In the 1950s, prefab concrete panels became a tool enabling the rapid construction of private apartments for a population that had largely been living in communal apartments or dormitory-like barracks. Nikita Khrushchev (Communist Party First Secretary from 1953 to 1964) implemented new architectural standards that enabled a program of nationwide, accelerated construction of small, low-ceilinged apartments with simple floorplans. Costs were kept down: toilets, sinks, and bathtubs were all in a single room (unlike the split bathrooms found in most communal apartments, spacious prerevolutionary apartments into which many families were crammed after the revolution); there were no elevators; and purely decorative elements or deviations from the standard floorplan were forbidden as “architectural excess.”
The fact that the apartments had small rooms, poor sound- and weatherproofing, questionable proportions, and were oppressively monotone didn’t prevent these unadorned – but private! – boxes from becoming dream homes for many Soviet citizens. They also felt like the first installment on a utopian future in which everyone would live in blissful equality.
The initial euphoria brought on by these Khrushchevki (their other nickname) faded rather quickly, and a few innovations were made to the standard design. Buildings began to be distinguished by added conveniences, as well as variations on the floorplan, dimensions, and heights: the classic Brezhnevki (named for Communist Party general secretary Leonid Brezhnev, who held that post from 1964 to 1982) were nine-stories high (rather than the initial five) and later grew even taller.
One important change was a lifting of the ban against aesthetic touches, resulting in neomodernist balconies, the addition of decorative tile to exteriors, carved wooden ornamentation along the roofline, and a choice of gratings over the first-floor windows (sunburst patterns were among the most popular).
These standard-design buildings did not manage to fully solve the housing problem or bring about a utopian Communist future, but they did transform urban landscapes, giving Soviet cities and towns a somewhat uniform look, albeit with a few custom flourishes based on local geography or culture. For example, in flood-prone neighborhoods along the Gulf of Finland, some St. Petersburg panelki were built on stilts, elevated by concrete supports that raised them several meters above the ground, saving the lower floors from mildew-inducing dampness. And in hilly Tbilisi, a “skybridge” cuts through several buildings all sitting at different elevations along a steep hillside, allowing for easy movement among them. In far-northern Syktyvkar, capital of the Komi Republic, traditional Komi decorative patterns adorn otherwise standard apartment blocks, and in Ufa, capital of Bashkortostan, you’ll find panelki decorated with Bashkir motifs.

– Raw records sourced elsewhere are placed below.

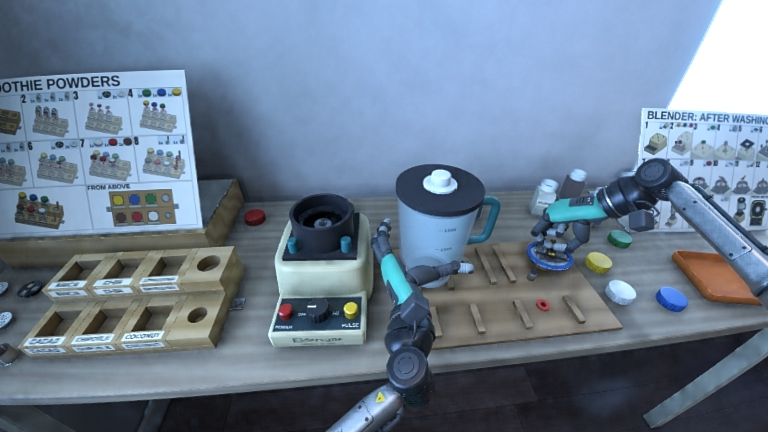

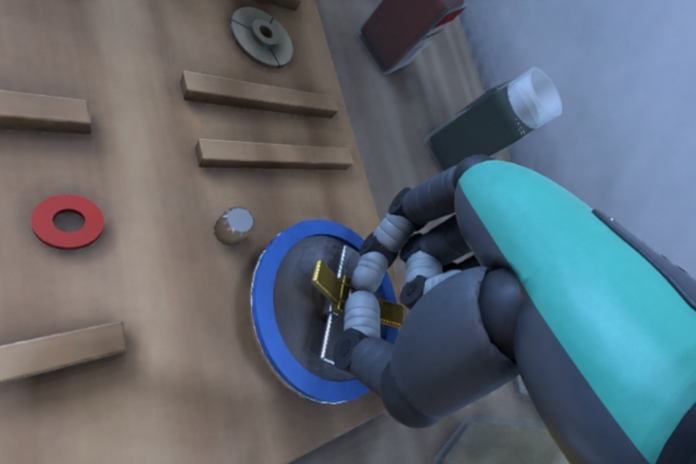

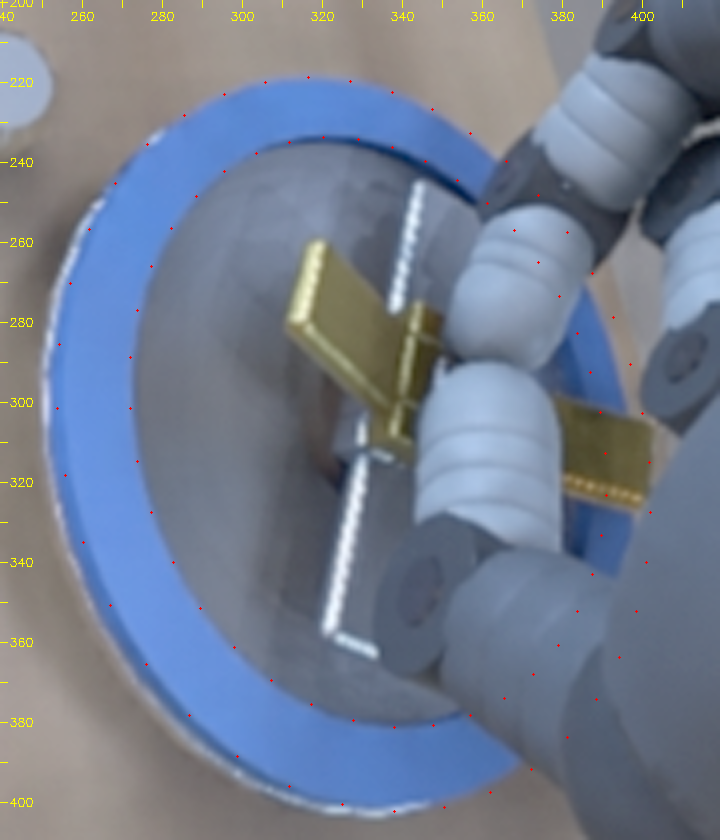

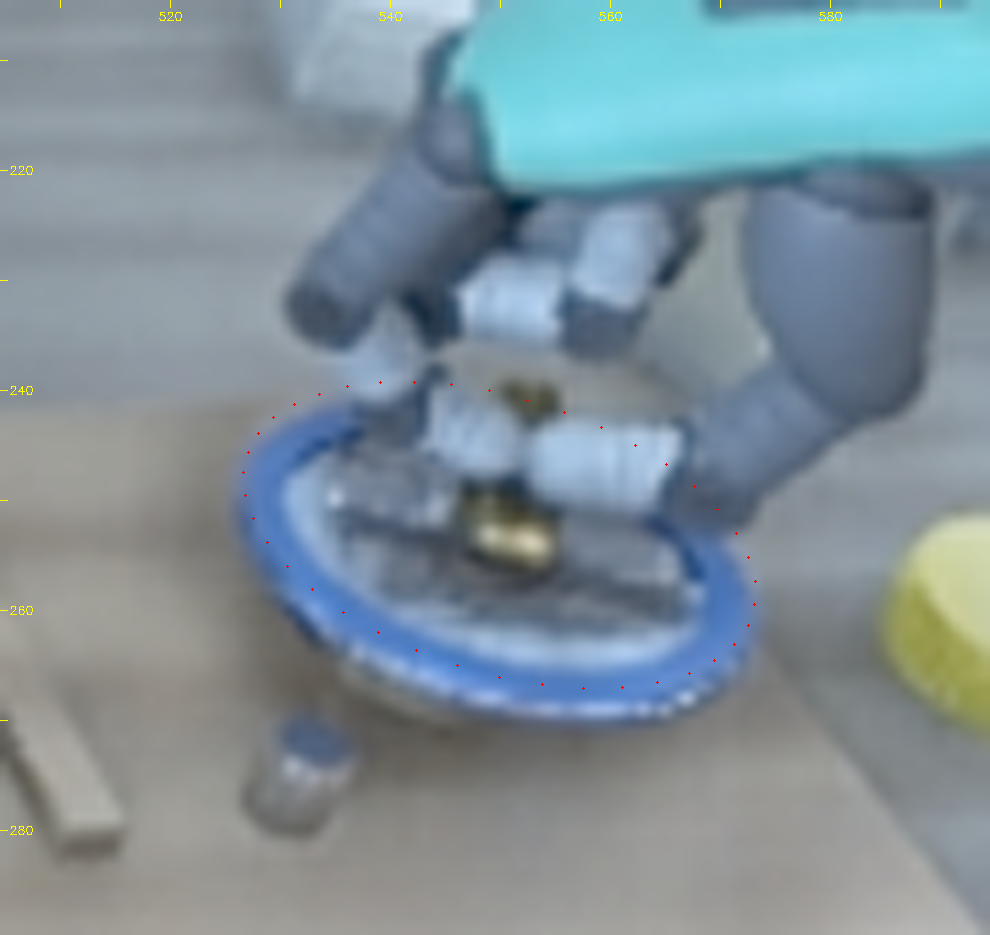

After the Soviet Union collapsed, most people felt a sense of revulsion toward these relics of the Soviet past. “Standard” became a dirty word, and there was a rush to renovate apartments, expanding spaces by knocking down walls, or eliminating, for example, the storage cubbies hanging down from the ceiling. It became fashionable to replace the rectangular entries into the main room with arched openings. Fueled by an urge to replace the Soviet aesthetic, the evroremont (European-style renovations, using imported materials) became all the rage.
“Back then, I was listening to popular bands from England and lived in an imaginary Manchester,” said Tsayder, who curated a photography exhibit titled New Landscape, a study of the urban environment since the early aughts. “And I think it was the same for a huge number of people. The older generation didn’t pay much attention to its surroundings, because they were too busy just trying to survive, and young people were mentally off in other parts of the world. This is reflected in photographs from that period. Because between 2000 and 2010, most of the most popular photographers were photographing India, Cuba, and Mexico – nobody was taking pictures of Russia. But then, a sudden interest in that environment emerged.”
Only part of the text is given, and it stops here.